Before the significant economic slowdown over the last few years due to the surging cost of living and rising interest rates, Canadian Tire (TSX:CTC.A) stock had ambitious plans for growth.
And while some of the growth has been delayed while Canadian Tire faces increasing macroeconomic headwinds, over the long haul, the well-known Canadian retailer continues to have attractive growth potential.
In recent quarters, Canadian Tire has been impacted by both a slowing economy and seasonal impacts, which can impact profitability from time to time, such as a warmer-than-expected winter, which we saw this year.

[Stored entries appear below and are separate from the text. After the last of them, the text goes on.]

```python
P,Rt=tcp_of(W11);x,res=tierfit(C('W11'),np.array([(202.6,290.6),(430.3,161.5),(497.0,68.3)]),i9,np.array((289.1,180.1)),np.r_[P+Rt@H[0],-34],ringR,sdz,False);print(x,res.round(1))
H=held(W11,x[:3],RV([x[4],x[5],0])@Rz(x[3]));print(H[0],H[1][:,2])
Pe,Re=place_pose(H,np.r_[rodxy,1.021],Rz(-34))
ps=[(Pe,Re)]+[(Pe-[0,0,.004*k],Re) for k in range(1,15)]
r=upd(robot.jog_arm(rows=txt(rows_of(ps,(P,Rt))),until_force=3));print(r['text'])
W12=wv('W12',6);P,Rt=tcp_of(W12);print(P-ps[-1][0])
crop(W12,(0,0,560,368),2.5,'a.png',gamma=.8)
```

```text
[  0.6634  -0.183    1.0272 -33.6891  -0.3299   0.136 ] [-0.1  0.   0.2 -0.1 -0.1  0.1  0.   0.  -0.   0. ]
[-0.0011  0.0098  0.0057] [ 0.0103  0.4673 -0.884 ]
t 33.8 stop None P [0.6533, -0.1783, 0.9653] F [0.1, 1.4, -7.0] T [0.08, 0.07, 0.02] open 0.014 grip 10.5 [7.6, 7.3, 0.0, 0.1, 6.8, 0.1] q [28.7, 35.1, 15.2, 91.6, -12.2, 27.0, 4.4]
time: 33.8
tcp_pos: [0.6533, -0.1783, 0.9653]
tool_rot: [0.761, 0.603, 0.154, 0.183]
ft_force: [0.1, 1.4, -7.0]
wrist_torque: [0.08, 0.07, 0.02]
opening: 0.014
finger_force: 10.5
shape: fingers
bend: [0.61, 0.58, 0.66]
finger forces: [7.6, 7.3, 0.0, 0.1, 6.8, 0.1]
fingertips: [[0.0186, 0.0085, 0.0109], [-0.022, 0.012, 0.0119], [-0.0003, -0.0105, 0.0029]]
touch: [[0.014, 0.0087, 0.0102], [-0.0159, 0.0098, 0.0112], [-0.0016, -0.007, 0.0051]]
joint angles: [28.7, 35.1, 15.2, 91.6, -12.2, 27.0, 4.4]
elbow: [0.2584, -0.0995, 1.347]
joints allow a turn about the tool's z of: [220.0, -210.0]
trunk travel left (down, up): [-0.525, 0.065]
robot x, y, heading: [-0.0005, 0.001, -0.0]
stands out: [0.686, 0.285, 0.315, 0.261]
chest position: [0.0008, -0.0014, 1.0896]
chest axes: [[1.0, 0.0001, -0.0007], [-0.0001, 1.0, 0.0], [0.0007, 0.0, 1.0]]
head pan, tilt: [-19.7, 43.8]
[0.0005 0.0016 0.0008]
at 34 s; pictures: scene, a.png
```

Nevertheless, with so much long-term growth potential and Canadian Tire still trading cheaply, now is the perfect opportunity for investors to take a long-term position in the stock while it’s still ultra-cheap.

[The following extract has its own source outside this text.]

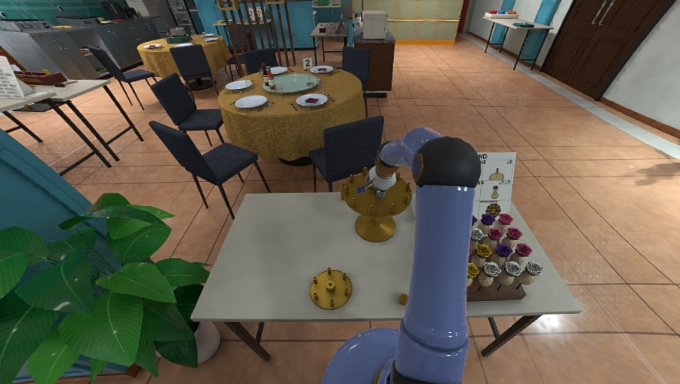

So, if you’ve been watching Canadian Tire recently, wondering whether or not to pull the trigger, here’s how cheaply it trades today and what you can expect from the stock throughout the rest of 2024 and beyond.
Why is Canadian Tire stock trading so cheaply?

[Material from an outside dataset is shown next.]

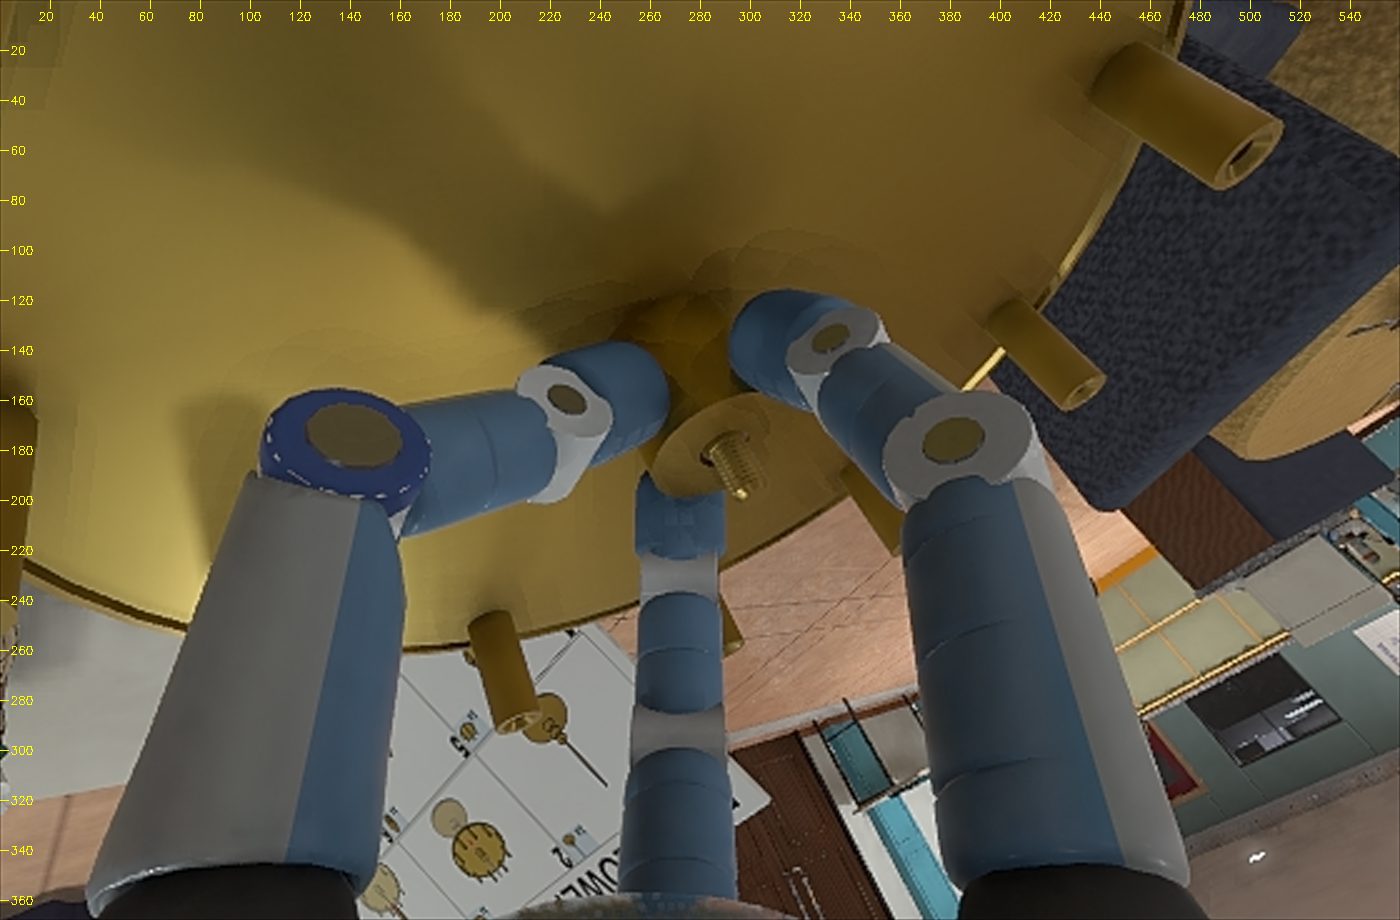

2023 was a down year for Canadian Tire. However, prior to that the stock was increasing both its sales and profitability at an impressive rate.
In fact, in the five years leading up to 2023, which included the pandemic, Canadian Tire’s revenue grew at a compounded annual growth rate (CAGR) of 5.8%. Meanwhile, its normalized earnings per share (EPS) increased at an impressive CAGR of 11.9%.
That’s strong growth for such a large and established stock through any five-year period, but especially through the pandemic when many of its retail stock peers saw their businesses being significantly impacted.
So, although 2023 was a tough year, with sales down over 6% and its normalized EPS cut almost in half (down 45%), one bad year doesn’t equate to Canadian Tire being an unreliable stock.
Furthermore, when you consider it wasn’t just a slowdown in the economy that impacted its operations but a combination of factors, it’s clear that Canadian Tire has the potential to bounce back and continue its long-term growth plan as the economy begins to recover.
Plus, with the stock impacted significantly due to the large decline in its normalized EPS, investors have the opportunity to buy Canadian Tire at an ultra-cheap valuation today and hold over the coming years as it recovers and continues to expand its operations.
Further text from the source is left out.